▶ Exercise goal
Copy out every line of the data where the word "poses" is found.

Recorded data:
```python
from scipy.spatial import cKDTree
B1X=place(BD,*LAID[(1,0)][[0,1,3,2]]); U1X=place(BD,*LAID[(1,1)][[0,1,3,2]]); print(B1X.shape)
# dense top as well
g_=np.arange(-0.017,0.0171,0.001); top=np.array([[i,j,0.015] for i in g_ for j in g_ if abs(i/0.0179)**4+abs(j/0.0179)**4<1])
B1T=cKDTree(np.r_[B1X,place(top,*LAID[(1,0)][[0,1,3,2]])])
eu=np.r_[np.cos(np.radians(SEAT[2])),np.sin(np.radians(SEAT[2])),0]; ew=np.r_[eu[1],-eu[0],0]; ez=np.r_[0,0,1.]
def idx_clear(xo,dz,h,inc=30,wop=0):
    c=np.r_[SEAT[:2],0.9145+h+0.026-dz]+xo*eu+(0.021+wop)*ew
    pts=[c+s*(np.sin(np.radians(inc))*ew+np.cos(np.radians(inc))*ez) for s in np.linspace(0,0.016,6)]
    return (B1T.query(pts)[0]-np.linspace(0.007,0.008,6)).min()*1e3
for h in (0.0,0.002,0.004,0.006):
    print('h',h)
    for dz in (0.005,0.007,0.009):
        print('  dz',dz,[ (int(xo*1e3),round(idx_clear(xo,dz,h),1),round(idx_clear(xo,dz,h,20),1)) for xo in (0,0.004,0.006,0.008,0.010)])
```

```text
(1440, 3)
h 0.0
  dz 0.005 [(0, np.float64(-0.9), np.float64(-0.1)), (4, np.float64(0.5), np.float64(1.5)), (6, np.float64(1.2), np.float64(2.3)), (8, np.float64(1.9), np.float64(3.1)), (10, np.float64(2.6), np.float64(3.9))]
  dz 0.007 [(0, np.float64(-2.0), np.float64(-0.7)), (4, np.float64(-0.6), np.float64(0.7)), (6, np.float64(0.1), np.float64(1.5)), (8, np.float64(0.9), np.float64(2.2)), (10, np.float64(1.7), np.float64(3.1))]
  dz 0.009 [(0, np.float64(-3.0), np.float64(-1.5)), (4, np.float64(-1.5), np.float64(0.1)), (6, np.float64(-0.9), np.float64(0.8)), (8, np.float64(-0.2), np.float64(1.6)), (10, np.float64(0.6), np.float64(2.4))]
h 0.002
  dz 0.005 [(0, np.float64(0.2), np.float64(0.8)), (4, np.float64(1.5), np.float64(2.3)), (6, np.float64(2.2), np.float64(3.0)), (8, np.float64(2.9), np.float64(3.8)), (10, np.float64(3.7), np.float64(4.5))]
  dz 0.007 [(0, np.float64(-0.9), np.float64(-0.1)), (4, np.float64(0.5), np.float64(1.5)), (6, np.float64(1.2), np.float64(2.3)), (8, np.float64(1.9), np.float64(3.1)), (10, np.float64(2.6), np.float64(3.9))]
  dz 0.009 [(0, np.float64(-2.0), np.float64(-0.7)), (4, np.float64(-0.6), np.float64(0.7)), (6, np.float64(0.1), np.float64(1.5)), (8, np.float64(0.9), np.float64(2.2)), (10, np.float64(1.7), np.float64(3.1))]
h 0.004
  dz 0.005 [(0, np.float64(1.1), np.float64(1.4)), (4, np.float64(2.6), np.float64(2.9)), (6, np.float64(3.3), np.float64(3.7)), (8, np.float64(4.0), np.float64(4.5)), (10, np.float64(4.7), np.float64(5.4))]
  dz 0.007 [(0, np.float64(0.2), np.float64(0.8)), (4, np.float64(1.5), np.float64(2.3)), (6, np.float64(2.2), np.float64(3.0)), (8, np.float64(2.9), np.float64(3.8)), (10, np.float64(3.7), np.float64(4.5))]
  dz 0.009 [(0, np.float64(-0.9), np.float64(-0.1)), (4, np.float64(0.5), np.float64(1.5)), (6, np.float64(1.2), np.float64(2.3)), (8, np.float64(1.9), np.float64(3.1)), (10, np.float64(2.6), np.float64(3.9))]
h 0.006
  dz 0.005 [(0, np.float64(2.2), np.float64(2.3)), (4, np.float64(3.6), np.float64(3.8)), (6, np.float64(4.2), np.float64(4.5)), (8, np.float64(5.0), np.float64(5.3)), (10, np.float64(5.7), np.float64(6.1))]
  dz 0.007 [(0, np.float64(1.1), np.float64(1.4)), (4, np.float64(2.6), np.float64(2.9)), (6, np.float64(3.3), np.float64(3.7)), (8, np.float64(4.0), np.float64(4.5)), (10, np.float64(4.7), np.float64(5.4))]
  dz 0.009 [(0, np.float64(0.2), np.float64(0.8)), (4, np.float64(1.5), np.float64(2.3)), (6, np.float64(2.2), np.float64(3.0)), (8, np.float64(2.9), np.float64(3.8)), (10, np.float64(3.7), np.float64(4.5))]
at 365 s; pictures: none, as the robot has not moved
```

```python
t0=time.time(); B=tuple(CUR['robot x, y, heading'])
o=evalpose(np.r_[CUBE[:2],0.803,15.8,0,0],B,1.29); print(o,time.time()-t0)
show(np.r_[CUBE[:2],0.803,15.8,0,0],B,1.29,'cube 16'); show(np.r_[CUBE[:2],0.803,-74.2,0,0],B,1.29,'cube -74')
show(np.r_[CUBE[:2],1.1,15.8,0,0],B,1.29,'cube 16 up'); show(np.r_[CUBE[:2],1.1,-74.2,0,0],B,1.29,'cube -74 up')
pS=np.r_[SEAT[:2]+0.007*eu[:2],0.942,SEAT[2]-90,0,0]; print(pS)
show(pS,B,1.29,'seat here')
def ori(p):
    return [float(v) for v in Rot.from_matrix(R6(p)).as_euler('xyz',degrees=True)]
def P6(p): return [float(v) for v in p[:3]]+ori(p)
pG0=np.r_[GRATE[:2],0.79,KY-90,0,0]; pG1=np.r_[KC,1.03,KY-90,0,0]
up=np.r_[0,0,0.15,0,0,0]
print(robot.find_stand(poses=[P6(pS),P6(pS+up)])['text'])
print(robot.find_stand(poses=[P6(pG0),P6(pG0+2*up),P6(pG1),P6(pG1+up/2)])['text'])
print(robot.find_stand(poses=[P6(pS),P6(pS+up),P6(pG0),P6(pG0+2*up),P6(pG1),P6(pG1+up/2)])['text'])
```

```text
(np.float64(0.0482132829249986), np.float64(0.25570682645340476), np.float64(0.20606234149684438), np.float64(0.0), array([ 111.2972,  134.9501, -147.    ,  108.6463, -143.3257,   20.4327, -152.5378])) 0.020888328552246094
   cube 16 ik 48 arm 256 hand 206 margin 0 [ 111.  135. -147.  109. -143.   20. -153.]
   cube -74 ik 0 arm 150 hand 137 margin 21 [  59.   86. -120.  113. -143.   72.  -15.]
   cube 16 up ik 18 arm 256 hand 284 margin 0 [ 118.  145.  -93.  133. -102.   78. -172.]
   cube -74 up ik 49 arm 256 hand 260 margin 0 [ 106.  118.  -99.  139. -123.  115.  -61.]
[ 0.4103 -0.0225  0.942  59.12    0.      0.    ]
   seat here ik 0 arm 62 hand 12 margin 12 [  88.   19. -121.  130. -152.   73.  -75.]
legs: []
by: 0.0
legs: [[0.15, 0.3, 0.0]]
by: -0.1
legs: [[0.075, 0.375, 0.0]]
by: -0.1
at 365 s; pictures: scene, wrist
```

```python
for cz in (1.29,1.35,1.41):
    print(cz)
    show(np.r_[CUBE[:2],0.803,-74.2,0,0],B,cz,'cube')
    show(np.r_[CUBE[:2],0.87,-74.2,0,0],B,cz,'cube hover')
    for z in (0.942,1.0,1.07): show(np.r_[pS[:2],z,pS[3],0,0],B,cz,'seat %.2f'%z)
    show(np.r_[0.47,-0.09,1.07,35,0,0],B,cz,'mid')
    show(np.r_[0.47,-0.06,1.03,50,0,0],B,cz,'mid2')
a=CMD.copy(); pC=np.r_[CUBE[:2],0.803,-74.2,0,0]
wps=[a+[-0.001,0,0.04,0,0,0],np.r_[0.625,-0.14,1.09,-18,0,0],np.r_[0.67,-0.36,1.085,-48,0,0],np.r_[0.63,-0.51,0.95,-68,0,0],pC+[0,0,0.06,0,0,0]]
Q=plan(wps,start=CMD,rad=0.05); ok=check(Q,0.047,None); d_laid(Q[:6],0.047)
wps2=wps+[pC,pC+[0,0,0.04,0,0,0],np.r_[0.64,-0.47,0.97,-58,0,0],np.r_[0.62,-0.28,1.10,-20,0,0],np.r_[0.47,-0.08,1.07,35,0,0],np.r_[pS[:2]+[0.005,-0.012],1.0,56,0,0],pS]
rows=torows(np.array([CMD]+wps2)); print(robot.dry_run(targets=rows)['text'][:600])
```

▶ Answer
print(robot.find_stand(poses=[P6(pS),P6(pS+up)])['text'])
print(robot.find_stand(poses=[P6(pG0),P6(pG0+2*up),P6(pG1),P6(pG1+up/2)])['text'])
print(robot.find_stand(poses=[P6(pS),P6(pS+up),P6(pG0),P6(pG0+2*up),P6(pG1),P6(pG1+up/2)])['text'])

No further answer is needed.